I’ve become fascinated with these kind of dispatches from specific areas of the country. Especially as they’ve come more into focus in light of the influential role certain regions played in the last presidential election. I always knew, but this particularly drives home, how easy it is to become isolated in one’s perception if your worldview stems from an urban area, which I know I’m guilty of.
So I was very interested in these 24 essays told by different voices across the region, both those currently living there and former residents. I was impressed that the voices are so diverse – spanning races, religions, sexuality, gender, etc. This was an excellent element. And it had some excellent, illuminating moments. It’s worth reading for some unique insights here and there, but some of it felt surprisingly unpolished. This is to be expected to some extent since not all of the featured essayists are professional writers. Rather some experiential stories are drawn from public officials, teachers and simply locals.
The message they’re bearing is still important, and there’s a lot to learn about how the region has changed – industrially, economically, on a community level. Sometimes these changes are related with anger, with sadness, with urgency – one incredibly affecting story relates the writer’s desperation to gain custody of his daughter as her mother spirals deeper into heroin addiction. Another difficult piece tells of bathing a child in the contaminated water of Flint, Michigan.
Some of my highlights:
From Jacqueline Marino’s “A Girl’s Youngstown”: I didn’t realize then that you don’t get to choose what parts of your hometown you get to claim any more than you can choose your grandmother’s green eyes or your grandfather’s musical talent. You can’t take the homemade cavatelli and leave the corrupt politicians, or notice the Butler art institute but not the ruins. The Youngstown of my past is two cities: one safe, leafy, and full of promise; the other scary, dirty, and stifling. In my memories, in me, both remain.
In Kathryn M. Flinn’s “This is a Place”, Flinn, a plant ecologist, stresses the importance of local ecology, and uses that example as a bridge into the idea that we can’t understand the greater world without understanding what’s growing, teeming, thriving right in front of us. This stays true even if the local seems less glamorous, exotic, or worst of all, less important than what’s out there elsewhere in the great wide world. I loved the concept behind this one, it was a thoughtful and even surprisingly charming piece. I think my favorite of the collection.
In G.M. Donley’s “That Better Place; or, the Problem with Mobility”, the author addresses a range of points that have contributed to the current economic and social problems in Rust Belt cities.
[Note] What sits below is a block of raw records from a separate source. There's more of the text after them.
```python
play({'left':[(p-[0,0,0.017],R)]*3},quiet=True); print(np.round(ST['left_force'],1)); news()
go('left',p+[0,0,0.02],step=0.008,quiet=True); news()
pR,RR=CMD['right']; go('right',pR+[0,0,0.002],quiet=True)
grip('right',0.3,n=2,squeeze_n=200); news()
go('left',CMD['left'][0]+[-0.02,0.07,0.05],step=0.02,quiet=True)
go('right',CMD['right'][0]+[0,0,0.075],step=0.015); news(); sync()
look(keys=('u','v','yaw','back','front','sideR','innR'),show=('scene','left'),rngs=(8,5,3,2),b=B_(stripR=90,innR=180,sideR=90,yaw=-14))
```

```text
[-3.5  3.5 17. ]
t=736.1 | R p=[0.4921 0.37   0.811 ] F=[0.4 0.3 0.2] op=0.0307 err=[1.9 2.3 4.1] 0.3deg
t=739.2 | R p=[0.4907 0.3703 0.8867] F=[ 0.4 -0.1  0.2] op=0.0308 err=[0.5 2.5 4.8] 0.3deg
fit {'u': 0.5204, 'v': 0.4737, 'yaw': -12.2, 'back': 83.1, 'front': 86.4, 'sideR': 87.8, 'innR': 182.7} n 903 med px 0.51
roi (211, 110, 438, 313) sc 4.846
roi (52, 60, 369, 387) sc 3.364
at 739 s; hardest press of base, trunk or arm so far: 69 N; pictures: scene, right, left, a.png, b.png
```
These included issues of building, retail, segregation, schools, space and both its lack or overabundance and the problems specifically associated with each. It offered a good breakdown for understanding these.
The Rust Belt has proven to be an ideal laboratory for exploring the practical problems associated with a society habituated to easy mobility, specifically what results when mobility outruns population growth. Booming growth tends to mask economic and social side effects. But lucky us, we haven’t had any booming growth for a while, so the results are plain to see here.
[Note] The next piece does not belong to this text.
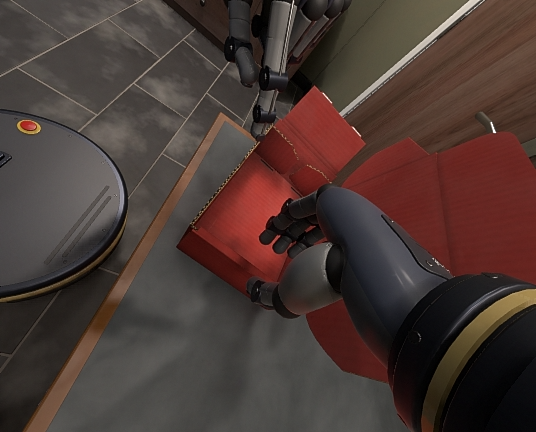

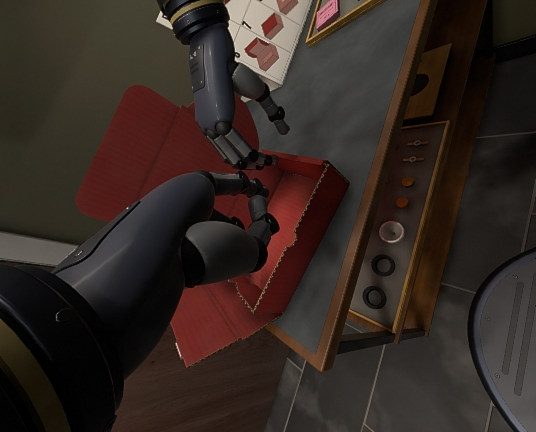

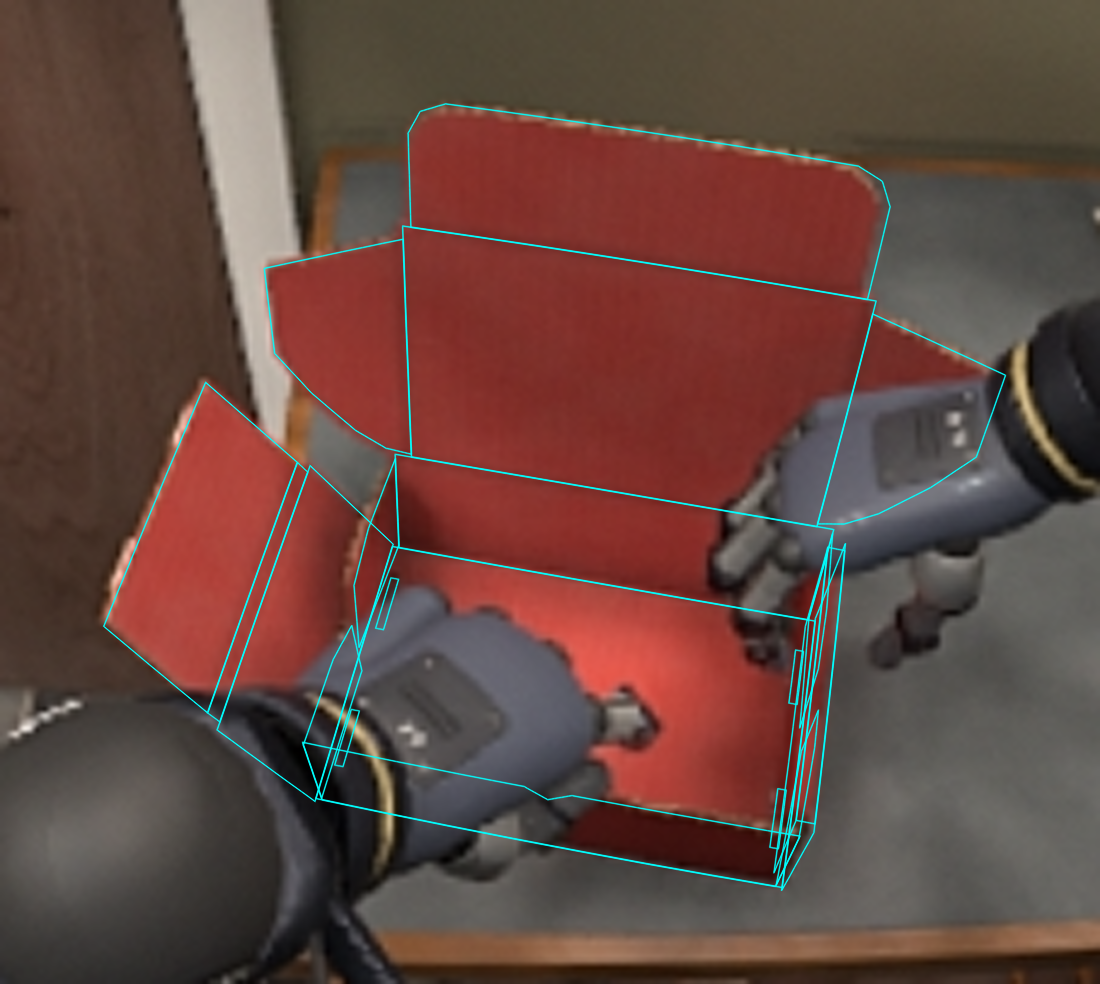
Carolyne Whelan’s “King Coal and the West Virginia Mine Wars Museum” is a great piece, looking at the history of the coal mines and their legacy in Matewan, Mingo County, West Virginia. The juxtaposition of the miners’ struggle and the criminality of corporate coal was fascinating, and it’s a great piece of writing.
Overall, although a few selections were great, others didn’t shine so brightly for me. Maybe because they were fairly short, and I tend to like longer-form journalism better. It’s certainly difficult to convey a strong message in a shorter piece while still making an interesting, well written piece of journalism. Although there’s undeniably power in the rawness of some of the words and emotions here. Others were just on the drier side. The longer format also lends itself better to more meaningful analysis, discourse, and often even creativity within a piece. These sometimes felt hurried or cut off.
But their brevity does lend itself to a certain emphasis on the topics the writers want you to understand and the message they want to be convey. The Rust Belt is a frequently overlooked area, I’m happy for any contribution that allows these diverse voices to speak on the big, affecting topics that have long troubled a region that much of the country ignores.
Verdict: 3/5
Voices from the Rust Belt
edited by Anne Trubek
published April 3, 2018 by Picador Macmillan
I received an advance copy courtesy of the publisher for unbiased review.
I hadn’t heard of this but it sounds fascinating! My husband’s family is in the Akron area, so I’m particularly interested in the story set there.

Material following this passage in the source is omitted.